The Queen took a little box out of her pocket. “Have a biscuit?”
Alice thought it would not be polite to say “No,” although it wasn’t at all what she wanted. She took and ate it, but it was very dry.
“While you’re refreshing yourself,” said the Queen, “I will measure the ground.” And she took a ribbon out of her pocket, and began measuring the ground.
“Now I will give you your directions … have another biscuit?”
“No, thank you,” said Alice, “one is enough!”
“You are not thirsty any more, I hope?” said the Queen.
Alice did not know what to say, but the Queen did not wait for an answer and went on. “You know that a pawn goes two squares in its first move. So you will go very quickly through the Third Square … by train, I think. Well, the Fourth Square belongs to Tweedledum and Tweedledee. The Fifth one is mostly watered. The Sixth Square belongs to Humpty Dumpty. The Seventh Square is a forest … however, one of the Knights will show you the way … and in the Eighth Square we will be Queens together, and have a lot of fun!” Alice got up and curtseyed, and sat down again.

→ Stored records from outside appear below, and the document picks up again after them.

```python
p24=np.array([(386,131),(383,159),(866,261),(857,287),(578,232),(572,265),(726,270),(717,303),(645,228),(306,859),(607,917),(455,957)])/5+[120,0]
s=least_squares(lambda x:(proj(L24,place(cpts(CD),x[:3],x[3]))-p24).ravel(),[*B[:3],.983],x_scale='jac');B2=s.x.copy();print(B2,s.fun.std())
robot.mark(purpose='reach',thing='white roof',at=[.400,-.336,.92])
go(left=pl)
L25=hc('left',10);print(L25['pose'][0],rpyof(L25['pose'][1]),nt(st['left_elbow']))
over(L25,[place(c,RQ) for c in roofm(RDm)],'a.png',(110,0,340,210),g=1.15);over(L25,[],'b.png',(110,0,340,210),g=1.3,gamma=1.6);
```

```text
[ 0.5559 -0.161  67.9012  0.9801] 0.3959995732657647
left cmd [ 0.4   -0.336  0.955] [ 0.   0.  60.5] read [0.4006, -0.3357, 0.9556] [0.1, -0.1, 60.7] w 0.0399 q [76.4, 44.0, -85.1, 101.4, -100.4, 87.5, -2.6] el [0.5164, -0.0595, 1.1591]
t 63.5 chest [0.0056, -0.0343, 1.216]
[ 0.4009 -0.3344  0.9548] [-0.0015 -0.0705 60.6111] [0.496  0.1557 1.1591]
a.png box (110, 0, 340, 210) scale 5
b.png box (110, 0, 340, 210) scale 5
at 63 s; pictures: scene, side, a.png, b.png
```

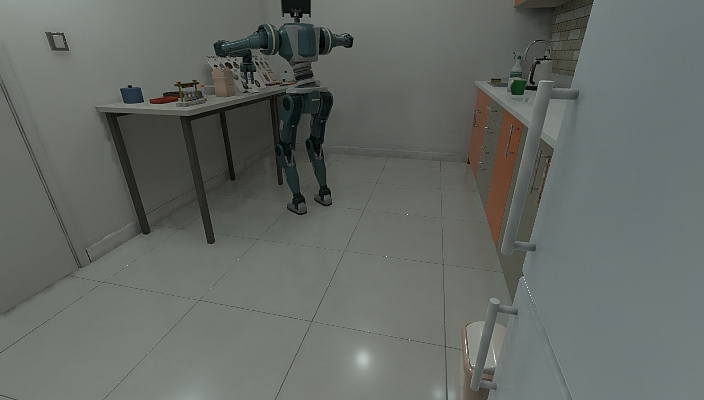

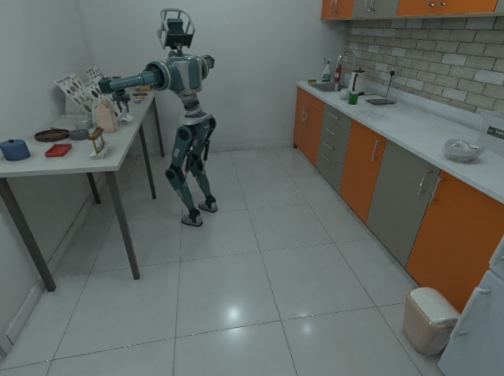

“Speak French when you don’t know what to say, turn out your toes as you walk, and remember who you are!” The Red Queen turned for a moment to say “goodbye,” and then disappeared.
Maybe she vanished into the air, or maybe she ran quickly into the forest, Alice couldn’t understand, but she had gone. And Alice began to remember that she was a Pawn, and soon she would make a move.